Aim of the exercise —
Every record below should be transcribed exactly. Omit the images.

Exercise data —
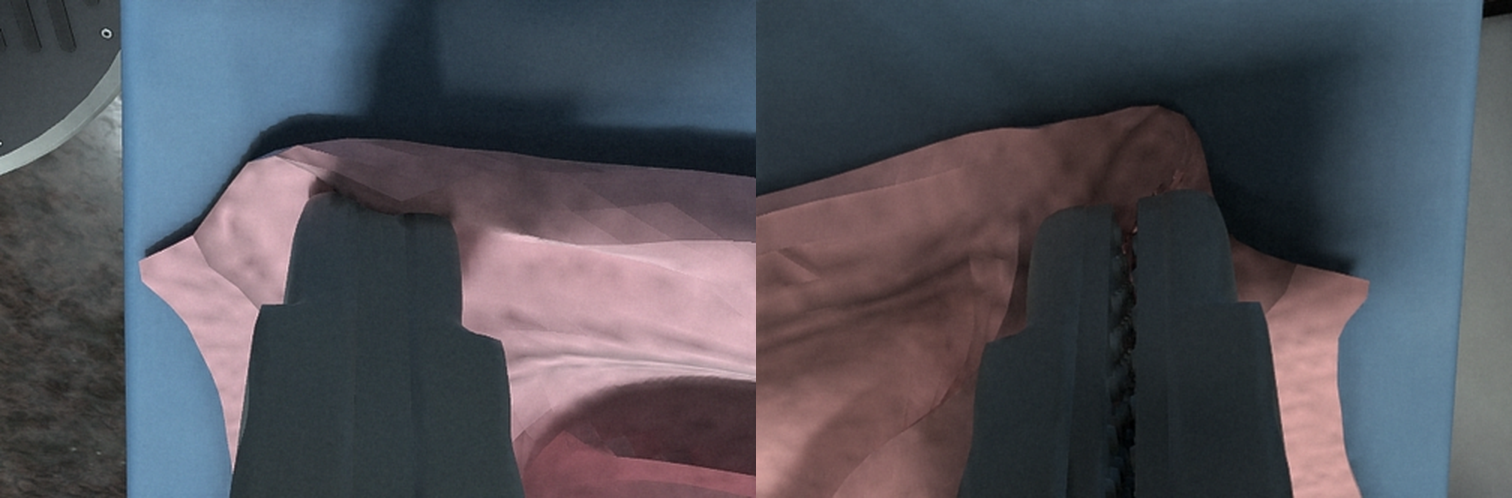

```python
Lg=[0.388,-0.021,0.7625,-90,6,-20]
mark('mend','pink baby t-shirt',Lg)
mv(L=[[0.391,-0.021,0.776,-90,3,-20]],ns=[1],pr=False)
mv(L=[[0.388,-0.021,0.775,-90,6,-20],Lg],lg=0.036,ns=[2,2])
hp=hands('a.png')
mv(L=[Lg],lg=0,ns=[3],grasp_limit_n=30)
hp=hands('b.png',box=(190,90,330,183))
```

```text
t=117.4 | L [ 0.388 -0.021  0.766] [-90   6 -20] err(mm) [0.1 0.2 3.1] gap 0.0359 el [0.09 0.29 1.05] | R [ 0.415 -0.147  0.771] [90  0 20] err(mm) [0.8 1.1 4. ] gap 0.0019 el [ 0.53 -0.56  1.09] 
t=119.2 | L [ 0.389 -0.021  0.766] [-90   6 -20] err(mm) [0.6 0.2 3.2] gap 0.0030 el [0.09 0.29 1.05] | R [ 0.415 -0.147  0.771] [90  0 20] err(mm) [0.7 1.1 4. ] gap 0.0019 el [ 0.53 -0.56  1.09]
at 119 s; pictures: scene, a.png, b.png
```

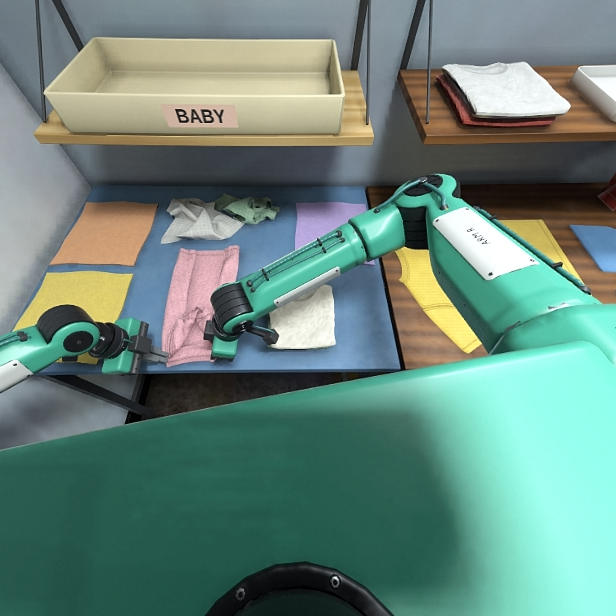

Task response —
```python
Lg=[0.388,-0.021,0.7625,-90,6,-20]
mark('mend','pink baby t-shirt',Lg)
mv(L=[[0.391,-0.021,0.776,-90,3,-20]],ns=[1],pr=False)
mv(L=[[0.388,-0.021,0.775,-90,6,-20],Lg],lg=0.036,ns=[2,2])
hp=hands('a.png')
mv(L=[Lg],lg=0,ns=[3],grasp_limit_n=30)
hp=hands('b.png',box=(190,90,330,183))
```

```text
t=117.4 | L [ 0.388 -0.021  0.766] [-90   6 -20] err(mm) [0.1 0.2 3.1] gap 0.0359 el [0.09 0.29 1.05] | R [ 0.415 -0.147  0.771] [90  0 20] err(mm) [0.8 1.1 4. ] gap 0.0019 el [ 0.53 -0.56  1.09] 
t=119.2 | L [ 0.389 -0.021  0.766] [-90   6 -20] err(mm) [0.6 0.2 3.2] gap 0.0030 el [0.09 0.29 1.05] | R [ 0.415 -0.147  0.771] [90  0 20] err(mm) [0.7 1.1 4. ] gap 0.0019 el [ 0.53 -0.56  1.09]
at 119 s; pictures: scene, a.png, b.png
```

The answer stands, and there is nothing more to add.